JSON Web Tokens are an open, industry standard RFC 7519 method for representing claims securely between two parties. They are a great authentication mechanism. They give you a structured and stateless way to declare a user and what they can access. They can be cryptographically signed and encrypted to prevent tampering on the client side.

Visualizing/decoding JWT data

The token you get from Cognito is in JWT format and you cant really see what is the data in it. To see the data that it contains go to the following website and paste your token. 
https://jwt.io/

Where to Store your JWTs – Cookies vs local storage

Once you are authenticated with Cognito, you would get the token in the URL. You need to store it safely so that you can access it in every API call. 
There are two ways in which you can easily store the JWT. The first one is localStorage and second is cookies. Both have their advantages and disadvantages. Let's see what are the advantages and disadvantages or each of them. 

Local Storage:

Web Storage (localStorage/sessionStorage) is accessible through JavaScript on the same domain. This means that any JavaScript running on your site will have access to web storage, and because of this can be vulnerable to cross-site scripting (XSS) attacks. We import multiple JS files on our website, even if one of them is compromised our website could be susceptible to XSS. On Local storage, we can't put restrictions like HTTPS only or prevent javascript from using it. 

Cookie Storage

Cookies, when used with the HttpOnly cookie flag, are not accessible through JavaScript, and are immune to XSS. You can also set the Secure cookie flag to guarantee the cookie is only sent over HTTPS. This is one of the main reasons that cookies have been leveraged in the past to store tokens or session data.  The HttpOnly flag is set by the server and not by the Javascript in front-end. This becomes a problem for us as we need to access cookies to store the token we get. 

Cookies are vulnerable to a different type of attack: cross-site request forgery (CSRF). A CSRF attack is a type of attack that occurs when a malicious web site, email, or blog causes a user’s web browser to perform an unwanted action on a trusted site on which the user is currently authenticated. This is an exploit of how the browser handles cookies. A cookie can only be sent to the domains in which it is allowed. CSRF can be prevented easily so this should not be a big problem.
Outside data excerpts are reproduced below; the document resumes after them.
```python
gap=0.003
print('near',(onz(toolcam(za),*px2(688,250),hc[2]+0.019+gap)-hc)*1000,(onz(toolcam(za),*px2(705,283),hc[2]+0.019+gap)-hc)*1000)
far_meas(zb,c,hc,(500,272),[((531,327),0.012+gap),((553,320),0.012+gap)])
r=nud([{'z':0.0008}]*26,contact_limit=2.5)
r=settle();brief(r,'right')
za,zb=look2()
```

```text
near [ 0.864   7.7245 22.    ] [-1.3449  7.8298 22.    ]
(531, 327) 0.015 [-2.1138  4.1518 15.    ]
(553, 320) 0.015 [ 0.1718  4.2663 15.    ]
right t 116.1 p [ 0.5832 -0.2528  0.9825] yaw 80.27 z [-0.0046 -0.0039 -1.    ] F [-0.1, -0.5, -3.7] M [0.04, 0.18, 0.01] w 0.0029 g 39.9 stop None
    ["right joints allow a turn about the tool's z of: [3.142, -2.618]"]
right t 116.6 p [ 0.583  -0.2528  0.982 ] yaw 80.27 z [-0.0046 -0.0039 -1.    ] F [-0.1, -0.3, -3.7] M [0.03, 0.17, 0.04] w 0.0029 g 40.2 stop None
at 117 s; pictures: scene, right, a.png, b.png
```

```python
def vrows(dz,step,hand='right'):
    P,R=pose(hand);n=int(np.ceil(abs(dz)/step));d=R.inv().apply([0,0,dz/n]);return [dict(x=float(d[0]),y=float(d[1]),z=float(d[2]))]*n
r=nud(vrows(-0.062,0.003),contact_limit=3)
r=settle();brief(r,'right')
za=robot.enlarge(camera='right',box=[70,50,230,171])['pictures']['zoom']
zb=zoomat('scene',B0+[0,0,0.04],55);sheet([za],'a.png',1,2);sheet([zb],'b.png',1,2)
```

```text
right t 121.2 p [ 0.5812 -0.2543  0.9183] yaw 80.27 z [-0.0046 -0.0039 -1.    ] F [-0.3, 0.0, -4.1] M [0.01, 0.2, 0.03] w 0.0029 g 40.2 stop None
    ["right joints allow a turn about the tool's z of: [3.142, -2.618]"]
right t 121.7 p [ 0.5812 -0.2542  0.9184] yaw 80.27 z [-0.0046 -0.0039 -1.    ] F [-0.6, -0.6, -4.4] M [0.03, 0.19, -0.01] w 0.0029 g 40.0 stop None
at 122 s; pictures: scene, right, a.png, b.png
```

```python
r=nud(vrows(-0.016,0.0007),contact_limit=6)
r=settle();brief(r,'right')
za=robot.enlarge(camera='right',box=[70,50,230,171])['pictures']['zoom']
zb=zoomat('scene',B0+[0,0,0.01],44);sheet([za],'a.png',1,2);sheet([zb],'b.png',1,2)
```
Few things to keep in mind:

Things you store in cookies are sent to the server on every call(if the server and the place setting the cookies are on the same domain). So if you want to store something that is not required by the server you should save it in the local storage otherwise you would be wasting bandwidth by sending extra data in every request.

You may need to share cookies between subdomains if you are setting cookies and sending a request in different subdomains.

The id token you get from Cognito has a short lifespan. If the id token has expired the request will fail on which you can ask the user to log in again. You can also set the expiry in cookies.